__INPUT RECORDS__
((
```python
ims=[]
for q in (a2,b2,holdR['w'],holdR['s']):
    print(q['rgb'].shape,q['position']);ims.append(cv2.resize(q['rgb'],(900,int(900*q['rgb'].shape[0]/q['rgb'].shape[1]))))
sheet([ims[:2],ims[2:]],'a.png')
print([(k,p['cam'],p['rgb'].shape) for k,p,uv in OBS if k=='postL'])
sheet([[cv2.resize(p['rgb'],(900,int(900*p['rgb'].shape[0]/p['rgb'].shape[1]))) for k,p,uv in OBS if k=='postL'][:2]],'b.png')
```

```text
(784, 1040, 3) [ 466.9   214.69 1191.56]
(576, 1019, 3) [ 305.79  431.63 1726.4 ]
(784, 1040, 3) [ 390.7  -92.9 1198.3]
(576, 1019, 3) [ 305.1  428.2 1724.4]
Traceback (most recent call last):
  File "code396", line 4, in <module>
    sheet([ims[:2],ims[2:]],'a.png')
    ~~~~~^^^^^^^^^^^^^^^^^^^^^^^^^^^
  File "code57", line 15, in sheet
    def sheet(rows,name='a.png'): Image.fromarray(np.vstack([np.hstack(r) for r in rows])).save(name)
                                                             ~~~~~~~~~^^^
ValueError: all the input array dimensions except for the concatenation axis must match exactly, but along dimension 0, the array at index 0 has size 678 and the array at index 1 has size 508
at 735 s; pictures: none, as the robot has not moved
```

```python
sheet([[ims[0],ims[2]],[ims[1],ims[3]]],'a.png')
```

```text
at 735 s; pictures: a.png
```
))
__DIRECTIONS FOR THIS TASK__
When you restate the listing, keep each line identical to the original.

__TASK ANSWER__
```python
ims=[]
for q in (a2,b2,holdR['w'],holdR['s']):
    print(q['rgb'].shape,q['position']);ims.append(cv2.resize(q['rgb'],(900,int(900*q['rgb'].shape[0]/q['rgb'].shape[1]))))
sheet([ims[:2],ims[2:]],'a.png')
print([(k,p['cam'],p['rgb'].shape) for k,p,uv in OBS if k=='postL'])
sheet([[cv2.resize(p['rgb'],(900,int(900*p['rgb'].shape[0]/p['rgb'].shape[1]))) for k,p,uv in OBS if k=='postL'][:2]],'b.png')
```

```text
(784, 1040, 3) [ 466.9   214.69 1191.56]
(576, 1019, 3) [ 305.79  431.63 1726.4 ]
(784, 1040, 3) [ 390.7  -92.9 1198.3]
(576, 1019, 3) [ 305.1  428.2 1724.4]
Traceback (most recent call last):
  File "code396", line 4, in <module>
    sheet([ims[:2],ims[2:]],'a.png')
    ~~~~~^^^^^^^^^^^^^^^^^^^^^^^^^^^
  File "code57", line 15, in sheet
    def sheet(rows,name='a.png'): Image.fromarray(np.vstack([np.hstack(r) for r in rows])).save(name)
                                                             ~~~~~~~~~^^^
ValueError: all the input array dimensions except for the concatenation axis must match exactly, but along dimension 0, the array at index 0 has size 678 and the array at index 1 has size 508
at 735 s; pictures: none, as the robot has not moved
```

```python
sheet([[ims[0],ims[2]],[ims[1],ims[3]]],'a.png')
```

```text
at 735 s; pictures: a.png
```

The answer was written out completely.